2017 Tax Act – Should You Unwind Your Estate Planning?

March 7, 2018

In light of the recent changes to the tax law, some readers may have estate plans in place that were created at a time when the exemptions were significantly lower and which not only may no longer be beneficial but which actually may be detrimental to their heirs. As a result, it is possible that some readers may benefit from unwinding previously created structures under certain circumstances.

As you may recall from our recent Wealth Advisory newsletter, the new tax law increases both the federal estate and gift tax exemptions to $11.2 million per person while continuing to permit assets owned at death to receive a step up in basis to their date of death values. Given that these exemption amounts are far more generous than they ever were, it is possible that clients who previously made lifetime gifts to minimize the estate tax bite may, under the current transfer tax regime, no longer have taxable estates (even assuming that the transferred assets were to be includible in their estates) and thus would greatly benefit from an income tax perspective by undoing their planning and having the assets includible in their estates.

EXAMPLE 1: Let's assume that married clients have a present net worth of $5 million after husband funded a trust several years earlier with cash of $1 million. Let's further assume that the trust invested the cash in securities which have appreciated in value to $3 million. When husband dies the trust would pass to their heirs estate tax free. However, the trust assets would still have the $1 million basis in the securities and thus a $2 million capital gain would be lurking upon the sale of the assets which would translate into more than $400,000 of capital gains tax.  However, if the trust had a mechanism for unwinding the transfer (i.e., wife is a beneficiary and could receive a distribution within the discretion of the trustees of all of the trust assets), their estates would still pass estate tax free due to the increased exemption and those assets would receive a stepped-up basis at death eliminating the capital gains tax.

In addition to the need to reconsider one's prior lifetime planning, many surviving spouses may also find it extremely valuable to revisit the planning that was done under their deceased spouse's Will.

EXAMPLE 2: Let's assume that husband died when the federal estate tax exemption was $2 million and his Will provided that his exemption amount was to pass to a credit shelter trust for the benefit of his wife and issue. Let's further assume that the trust assets have increased in value to $5 million and wife has $5 million of other assets. Similar to the results in Example 1, there should be no federal estate tax payable if wife dies when the exemption is over $11 million, and thus all of her assets and the credit shelter trust assets should pass to their heirs transfer tax free.
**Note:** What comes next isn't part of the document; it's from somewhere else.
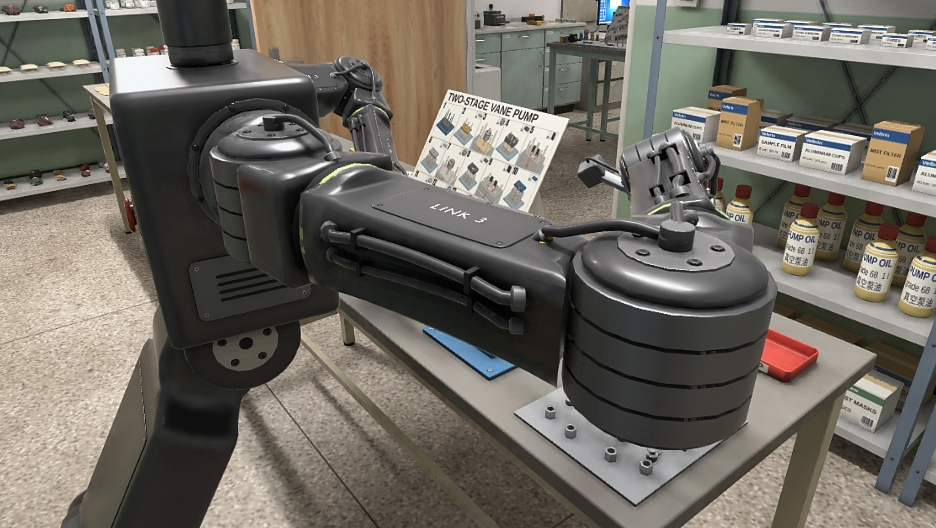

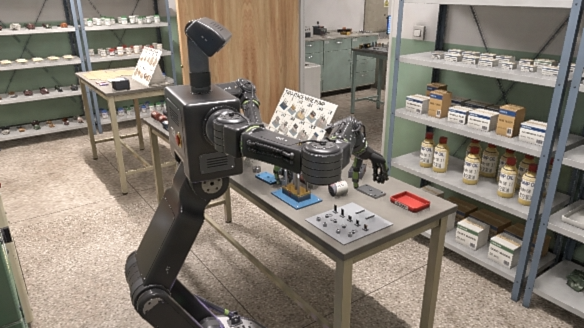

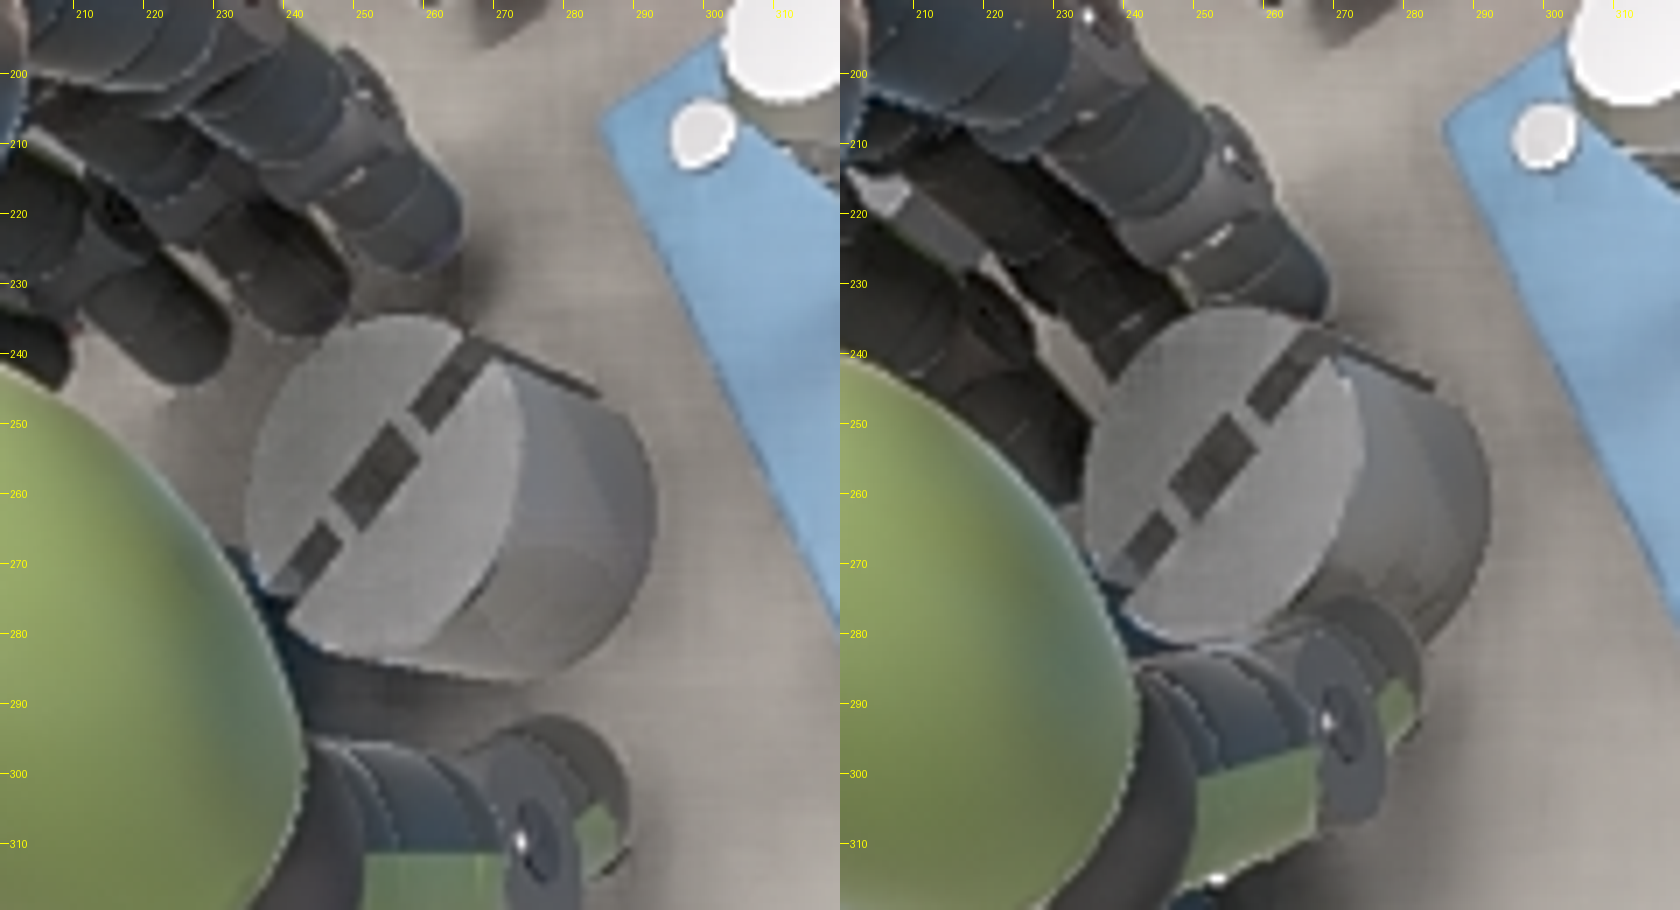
However, as was the case with Example 1, there is significant appreciation in the credit shelter trust assets that will not receive a step up in basis when wife dies unless the trust assets are somehow includible in wife's estate and thus wife might very well be advised to unwind the credit shelter trust and hold the appreciated assets until death to ensure that the capital gains inherent in these assets disappears.

While the examples above do not factor in such things as the applicable state estate tax, the sunset provisions in the Act that make the exemptions revert to their 2017 levels beginning in 2026, and other benefits that trusts provide (including creditor protection), they make clear that clients with estates below the exemption amounts who have done prior planning or who are beneficiaries of trusts created for their benefit should carefully review their planning to determine whether it might be advisable to make any changes.